Armed struggle also unified the Palestinian people under one umbrella and generated Arab support; PLO military operations inside Israel often featured Arabs from across the region.
It was also armed struggle that forced Arab governments to surrender control of the Palestinian national movement.
Gamal Abdel Nasser, the former Egyptian president who is now remembered as a champion of the Palestinian cause, formed the PLO with the aim of controlling Palestinian activism and ensuring that the armed struggle remained under the watchful gaze of Arab regimes.
Palestinian armed struggle also served to break down the traditional barriers of religious conservatism that kept Palestinian women from participating fully in the political struggle - although, of course, all Palestinian organisations were guilty of marginalising women despite the sacrifices and contributions they made to all forms of struggle.
It also instilled a sense of pride among Palestinians and put an end to the sense of despair that prevailed in the wake of al-Nakba.
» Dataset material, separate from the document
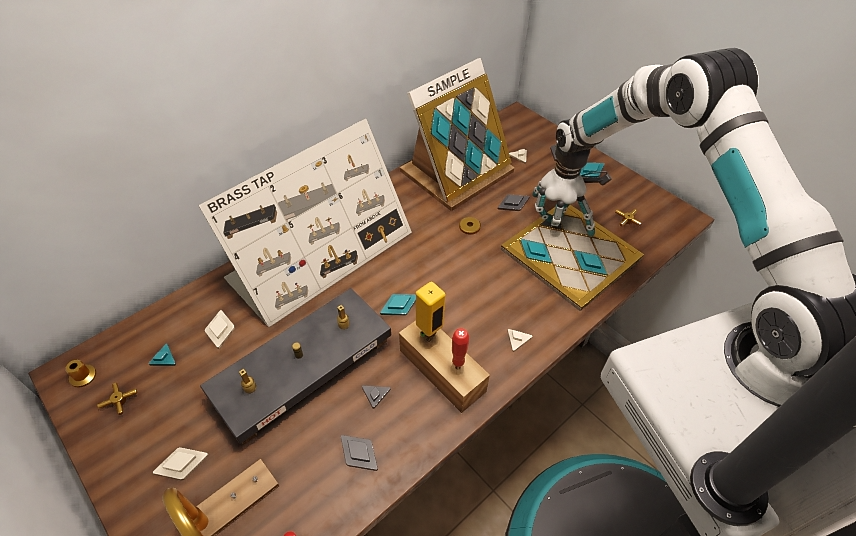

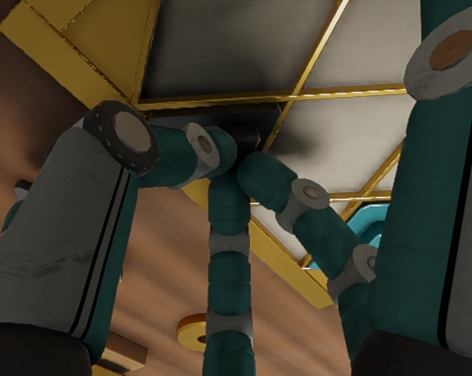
Such feelings of helplessness were fueled by Arab regimes which feared the consequences of Palestinian revolutionary spirit.
|The path of diplomacy has yielded few tangible results for the Palestinians [GETTY]
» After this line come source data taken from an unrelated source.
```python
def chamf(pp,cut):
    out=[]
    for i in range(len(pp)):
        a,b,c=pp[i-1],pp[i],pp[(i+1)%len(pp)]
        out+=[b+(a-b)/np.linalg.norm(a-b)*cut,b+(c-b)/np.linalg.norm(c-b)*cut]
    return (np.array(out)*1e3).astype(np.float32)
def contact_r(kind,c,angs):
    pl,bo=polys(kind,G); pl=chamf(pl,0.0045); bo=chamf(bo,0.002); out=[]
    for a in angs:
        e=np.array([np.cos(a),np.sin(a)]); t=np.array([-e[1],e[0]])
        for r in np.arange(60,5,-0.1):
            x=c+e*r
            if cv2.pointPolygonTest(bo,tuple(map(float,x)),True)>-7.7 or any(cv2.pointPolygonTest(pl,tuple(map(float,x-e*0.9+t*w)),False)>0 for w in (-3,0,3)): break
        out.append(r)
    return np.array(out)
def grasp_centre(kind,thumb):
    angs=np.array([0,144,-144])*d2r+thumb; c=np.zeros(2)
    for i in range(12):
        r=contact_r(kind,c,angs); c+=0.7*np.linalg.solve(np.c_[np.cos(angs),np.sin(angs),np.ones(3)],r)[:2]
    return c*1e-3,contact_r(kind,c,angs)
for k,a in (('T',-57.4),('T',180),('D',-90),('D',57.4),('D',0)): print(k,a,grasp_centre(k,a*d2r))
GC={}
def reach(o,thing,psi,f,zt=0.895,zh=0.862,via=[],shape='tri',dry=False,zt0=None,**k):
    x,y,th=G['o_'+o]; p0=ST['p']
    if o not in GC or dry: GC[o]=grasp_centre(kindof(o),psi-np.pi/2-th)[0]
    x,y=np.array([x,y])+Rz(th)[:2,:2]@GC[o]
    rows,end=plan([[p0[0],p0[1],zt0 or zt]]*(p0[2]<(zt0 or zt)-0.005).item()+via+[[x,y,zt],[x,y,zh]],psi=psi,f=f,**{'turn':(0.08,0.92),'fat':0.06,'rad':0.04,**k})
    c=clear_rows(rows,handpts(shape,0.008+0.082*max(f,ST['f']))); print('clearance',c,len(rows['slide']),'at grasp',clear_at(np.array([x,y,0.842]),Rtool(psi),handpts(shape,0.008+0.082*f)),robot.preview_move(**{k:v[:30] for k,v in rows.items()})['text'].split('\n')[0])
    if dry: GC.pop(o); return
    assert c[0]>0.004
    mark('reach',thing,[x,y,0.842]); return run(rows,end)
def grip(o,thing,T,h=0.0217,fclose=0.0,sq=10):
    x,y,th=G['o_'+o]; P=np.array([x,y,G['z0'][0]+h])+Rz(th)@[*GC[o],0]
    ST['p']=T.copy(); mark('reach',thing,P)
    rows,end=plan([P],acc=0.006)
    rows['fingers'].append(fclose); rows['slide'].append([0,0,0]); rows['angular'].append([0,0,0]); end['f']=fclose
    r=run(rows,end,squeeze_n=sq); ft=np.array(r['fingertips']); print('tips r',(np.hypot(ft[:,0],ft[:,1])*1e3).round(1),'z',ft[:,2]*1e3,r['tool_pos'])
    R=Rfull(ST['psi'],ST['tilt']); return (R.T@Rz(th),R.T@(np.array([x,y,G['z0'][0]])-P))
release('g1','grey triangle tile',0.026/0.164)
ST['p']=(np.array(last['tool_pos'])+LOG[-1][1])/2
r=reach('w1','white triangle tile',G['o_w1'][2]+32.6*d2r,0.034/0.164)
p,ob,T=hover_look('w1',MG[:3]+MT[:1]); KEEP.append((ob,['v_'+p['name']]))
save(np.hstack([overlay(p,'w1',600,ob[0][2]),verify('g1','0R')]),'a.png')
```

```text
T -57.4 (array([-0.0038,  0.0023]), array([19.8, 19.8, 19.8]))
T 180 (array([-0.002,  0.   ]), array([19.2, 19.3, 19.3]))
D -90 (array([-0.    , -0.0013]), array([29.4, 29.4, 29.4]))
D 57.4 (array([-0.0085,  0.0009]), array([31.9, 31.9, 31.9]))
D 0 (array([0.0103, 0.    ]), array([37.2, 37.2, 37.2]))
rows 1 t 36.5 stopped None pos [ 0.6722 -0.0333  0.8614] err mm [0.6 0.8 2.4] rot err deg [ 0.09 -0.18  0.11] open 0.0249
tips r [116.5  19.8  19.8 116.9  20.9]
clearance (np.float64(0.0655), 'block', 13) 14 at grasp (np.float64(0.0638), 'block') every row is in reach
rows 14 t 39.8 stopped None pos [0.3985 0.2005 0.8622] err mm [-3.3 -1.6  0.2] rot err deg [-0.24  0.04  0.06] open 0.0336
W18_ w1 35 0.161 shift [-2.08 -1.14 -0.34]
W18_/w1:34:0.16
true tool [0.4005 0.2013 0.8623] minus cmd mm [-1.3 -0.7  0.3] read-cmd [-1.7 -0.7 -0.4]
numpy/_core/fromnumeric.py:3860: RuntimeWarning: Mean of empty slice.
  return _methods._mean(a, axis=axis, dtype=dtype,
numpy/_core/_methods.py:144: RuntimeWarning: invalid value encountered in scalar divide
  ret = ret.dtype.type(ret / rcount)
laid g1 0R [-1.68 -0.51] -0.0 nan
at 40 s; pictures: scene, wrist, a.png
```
The path of diplomacy pursued by Yasser Arafat, the late PLO leader, and his successors has thus far resulted in the establishment of a weak and dependent authority in Ramallah which operates at the discretion of Israel and its Western allies.
Protecting Israel from legitimate Palestinian armed struggle is now the responsibility of a PA which ultimately answers to its enemies and the successes and failures of its diplomacy are set according to criteria established by Israel.
Furthermore, if armed struggle charted a course that began to push for the independence of the Palestinian national movement from Arab regimes, the Palestinian diplomatic clique has put the affairs of Palestinians in the hands of the US - Israel's chief patron and "eternal ally".
This diplomatic course has created the deepest divisions among Palestinians since the 1930s and has, thus far, resulted in nothing tangible.
The path of diplomacy has been imposed upon Palestinians from the outside, whether by Arab regimes, the US or other friends of Israel.
But while the Palestinian scene may look bleak 62 years after al-Nakba, even with the suspension of the Palestinian armed struggle Israel's longevity has never been more in doubt.
It always believed that Lebanon would be a safe and secure neighbour, but now Israel's most formidable enemy sits on its northern border. And its arsenal of nuclear and biological weapons will not save it from the bleak future Zionism sealed when the state was created.
The apartheid regime of South Africa once looked formidable, but that has now been assigned to the history books.
As'ad AbuKhalil is a professor of political science at California State University, Stanislaus and webmaster of angryarab.blogspot.com.
The views expressed in this article are the author's own and do not necessarily reflect Al Jazeera's editorial policy.